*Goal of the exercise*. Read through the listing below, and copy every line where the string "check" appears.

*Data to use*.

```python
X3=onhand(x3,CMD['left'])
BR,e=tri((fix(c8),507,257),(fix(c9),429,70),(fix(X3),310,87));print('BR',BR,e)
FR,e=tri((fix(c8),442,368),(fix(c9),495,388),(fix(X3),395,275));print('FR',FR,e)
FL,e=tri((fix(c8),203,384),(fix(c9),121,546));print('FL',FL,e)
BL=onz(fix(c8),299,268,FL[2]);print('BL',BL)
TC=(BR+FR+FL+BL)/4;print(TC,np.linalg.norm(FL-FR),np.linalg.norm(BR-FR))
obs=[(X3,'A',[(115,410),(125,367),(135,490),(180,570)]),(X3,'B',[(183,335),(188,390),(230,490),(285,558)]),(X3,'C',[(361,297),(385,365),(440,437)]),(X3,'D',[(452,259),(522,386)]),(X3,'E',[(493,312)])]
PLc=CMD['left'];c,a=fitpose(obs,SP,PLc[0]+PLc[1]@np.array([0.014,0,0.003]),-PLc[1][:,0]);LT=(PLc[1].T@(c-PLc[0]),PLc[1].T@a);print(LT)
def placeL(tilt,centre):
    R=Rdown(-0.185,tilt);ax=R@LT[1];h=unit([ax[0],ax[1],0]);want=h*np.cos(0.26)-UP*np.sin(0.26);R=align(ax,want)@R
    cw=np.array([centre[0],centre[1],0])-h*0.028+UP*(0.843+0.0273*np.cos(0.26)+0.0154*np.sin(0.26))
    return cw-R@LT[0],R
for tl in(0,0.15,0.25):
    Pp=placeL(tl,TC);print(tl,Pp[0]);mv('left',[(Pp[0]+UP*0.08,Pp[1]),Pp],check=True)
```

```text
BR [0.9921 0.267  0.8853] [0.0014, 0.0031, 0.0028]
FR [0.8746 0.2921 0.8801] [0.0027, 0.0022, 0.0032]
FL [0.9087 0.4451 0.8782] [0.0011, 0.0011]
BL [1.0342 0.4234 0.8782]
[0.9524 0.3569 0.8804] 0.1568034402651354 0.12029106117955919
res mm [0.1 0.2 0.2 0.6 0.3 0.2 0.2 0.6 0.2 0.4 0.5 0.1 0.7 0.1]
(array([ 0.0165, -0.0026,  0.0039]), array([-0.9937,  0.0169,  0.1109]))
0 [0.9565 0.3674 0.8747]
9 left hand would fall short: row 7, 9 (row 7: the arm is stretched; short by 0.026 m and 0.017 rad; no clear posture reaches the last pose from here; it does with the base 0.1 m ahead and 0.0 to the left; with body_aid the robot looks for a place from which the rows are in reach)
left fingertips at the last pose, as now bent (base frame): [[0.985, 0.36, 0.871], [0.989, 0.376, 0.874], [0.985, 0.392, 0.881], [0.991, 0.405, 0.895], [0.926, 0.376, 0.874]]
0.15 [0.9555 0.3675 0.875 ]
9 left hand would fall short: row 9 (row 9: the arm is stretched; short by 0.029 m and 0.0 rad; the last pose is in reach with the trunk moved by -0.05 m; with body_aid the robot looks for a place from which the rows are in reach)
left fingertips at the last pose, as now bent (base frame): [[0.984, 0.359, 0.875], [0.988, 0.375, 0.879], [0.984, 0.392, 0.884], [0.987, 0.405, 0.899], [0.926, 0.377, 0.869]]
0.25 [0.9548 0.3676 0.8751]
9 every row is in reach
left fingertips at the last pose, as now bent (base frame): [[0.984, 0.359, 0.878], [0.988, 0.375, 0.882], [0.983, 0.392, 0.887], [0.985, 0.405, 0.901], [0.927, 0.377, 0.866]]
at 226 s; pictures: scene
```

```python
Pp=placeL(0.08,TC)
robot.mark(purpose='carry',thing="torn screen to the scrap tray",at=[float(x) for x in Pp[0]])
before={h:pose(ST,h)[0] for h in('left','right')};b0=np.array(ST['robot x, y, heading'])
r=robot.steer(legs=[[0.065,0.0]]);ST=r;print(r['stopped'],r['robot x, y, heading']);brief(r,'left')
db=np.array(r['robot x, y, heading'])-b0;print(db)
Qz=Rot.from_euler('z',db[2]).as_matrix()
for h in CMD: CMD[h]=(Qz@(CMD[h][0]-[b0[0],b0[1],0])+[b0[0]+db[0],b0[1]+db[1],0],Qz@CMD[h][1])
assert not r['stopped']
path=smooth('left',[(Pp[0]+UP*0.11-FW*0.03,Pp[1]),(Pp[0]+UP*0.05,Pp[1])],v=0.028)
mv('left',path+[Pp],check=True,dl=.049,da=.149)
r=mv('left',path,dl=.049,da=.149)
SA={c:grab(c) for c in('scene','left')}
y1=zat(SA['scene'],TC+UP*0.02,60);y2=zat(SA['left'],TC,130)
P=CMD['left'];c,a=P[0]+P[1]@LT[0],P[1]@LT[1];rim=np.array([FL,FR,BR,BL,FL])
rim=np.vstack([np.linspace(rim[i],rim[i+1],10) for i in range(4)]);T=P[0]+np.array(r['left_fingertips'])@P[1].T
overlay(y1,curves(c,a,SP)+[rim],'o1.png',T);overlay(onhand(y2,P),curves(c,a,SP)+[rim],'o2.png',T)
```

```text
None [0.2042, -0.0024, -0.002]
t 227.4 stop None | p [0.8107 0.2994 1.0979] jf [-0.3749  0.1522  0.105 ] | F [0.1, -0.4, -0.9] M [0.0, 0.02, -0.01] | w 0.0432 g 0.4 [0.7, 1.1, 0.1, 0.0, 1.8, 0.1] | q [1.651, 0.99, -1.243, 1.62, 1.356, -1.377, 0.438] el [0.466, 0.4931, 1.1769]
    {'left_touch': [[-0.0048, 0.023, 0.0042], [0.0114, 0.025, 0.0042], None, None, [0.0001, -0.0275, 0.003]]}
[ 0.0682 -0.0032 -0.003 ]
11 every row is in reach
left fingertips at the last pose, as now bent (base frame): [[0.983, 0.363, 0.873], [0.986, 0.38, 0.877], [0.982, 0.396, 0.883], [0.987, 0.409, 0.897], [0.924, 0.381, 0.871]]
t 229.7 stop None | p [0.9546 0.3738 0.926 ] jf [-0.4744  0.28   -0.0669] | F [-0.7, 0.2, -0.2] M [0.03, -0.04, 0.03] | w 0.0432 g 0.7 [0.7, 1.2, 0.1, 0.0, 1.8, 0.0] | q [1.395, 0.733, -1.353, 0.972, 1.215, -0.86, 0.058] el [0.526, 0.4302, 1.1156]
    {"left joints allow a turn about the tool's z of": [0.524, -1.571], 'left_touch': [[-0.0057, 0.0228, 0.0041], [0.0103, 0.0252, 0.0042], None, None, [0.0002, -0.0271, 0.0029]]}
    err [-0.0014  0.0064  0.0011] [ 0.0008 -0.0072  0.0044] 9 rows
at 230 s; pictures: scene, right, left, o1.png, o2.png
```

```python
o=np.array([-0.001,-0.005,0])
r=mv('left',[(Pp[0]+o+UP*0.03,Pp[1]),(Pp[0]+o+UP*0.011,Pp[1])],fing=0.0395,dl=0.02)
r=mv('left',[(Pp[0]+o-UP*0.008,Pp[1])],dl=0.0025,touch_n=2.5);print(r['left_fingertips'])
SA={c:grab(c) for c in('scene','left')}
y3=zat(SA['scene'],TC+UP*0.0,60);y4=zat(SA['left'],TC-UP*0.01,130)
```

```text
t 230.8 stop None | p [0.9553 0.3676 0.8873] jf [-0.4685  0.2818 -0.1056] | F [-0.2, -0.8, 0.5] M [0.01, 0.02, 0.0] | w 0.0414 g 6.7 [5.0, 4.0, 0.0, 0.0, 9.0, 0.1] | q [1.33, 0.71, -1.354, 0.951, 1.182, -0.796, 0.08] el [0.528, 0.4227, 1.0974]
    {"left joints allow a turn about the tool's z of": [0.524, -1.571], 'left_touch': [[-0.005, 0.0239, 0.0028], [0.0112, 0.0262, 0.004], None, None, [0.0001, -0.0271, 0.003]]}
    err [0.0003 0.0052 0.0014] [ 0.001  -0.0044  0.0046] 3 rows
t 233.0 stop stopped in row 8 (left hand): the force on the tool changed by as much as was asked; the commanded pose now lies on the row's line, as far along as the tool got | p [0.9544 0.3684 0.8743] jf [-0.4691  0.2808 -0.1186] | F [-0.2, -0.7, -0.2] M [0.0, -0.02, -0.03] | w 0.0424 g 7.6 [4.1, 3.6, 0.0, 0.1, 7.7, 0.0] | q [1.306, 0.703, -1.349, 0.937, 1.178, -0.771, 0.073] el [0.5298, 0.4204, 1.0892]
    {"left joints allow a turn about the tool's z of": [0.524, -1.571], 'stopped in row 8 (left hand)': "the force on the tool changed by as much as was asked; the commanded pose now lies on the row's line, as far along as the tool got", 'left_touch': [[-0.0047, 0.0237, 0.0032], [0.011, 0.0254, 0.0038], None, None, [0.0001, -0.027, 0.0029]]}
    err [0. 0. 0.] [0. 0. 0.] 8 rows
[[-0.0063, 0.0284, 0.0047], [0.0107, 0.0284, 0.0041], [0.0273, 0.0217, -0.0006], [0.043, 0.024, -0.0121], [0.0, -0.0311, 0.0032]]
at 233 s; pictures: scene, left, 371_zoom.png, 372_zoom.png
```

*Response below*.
    Pp=placeL(tl,TC);print(tl,Pp[0]);mv('left',[(Pp[0]+UP*0.08,Pp[1]),Pp],check=True)
mv('left',path+[Pp],check=True,dl=.049,da=.149)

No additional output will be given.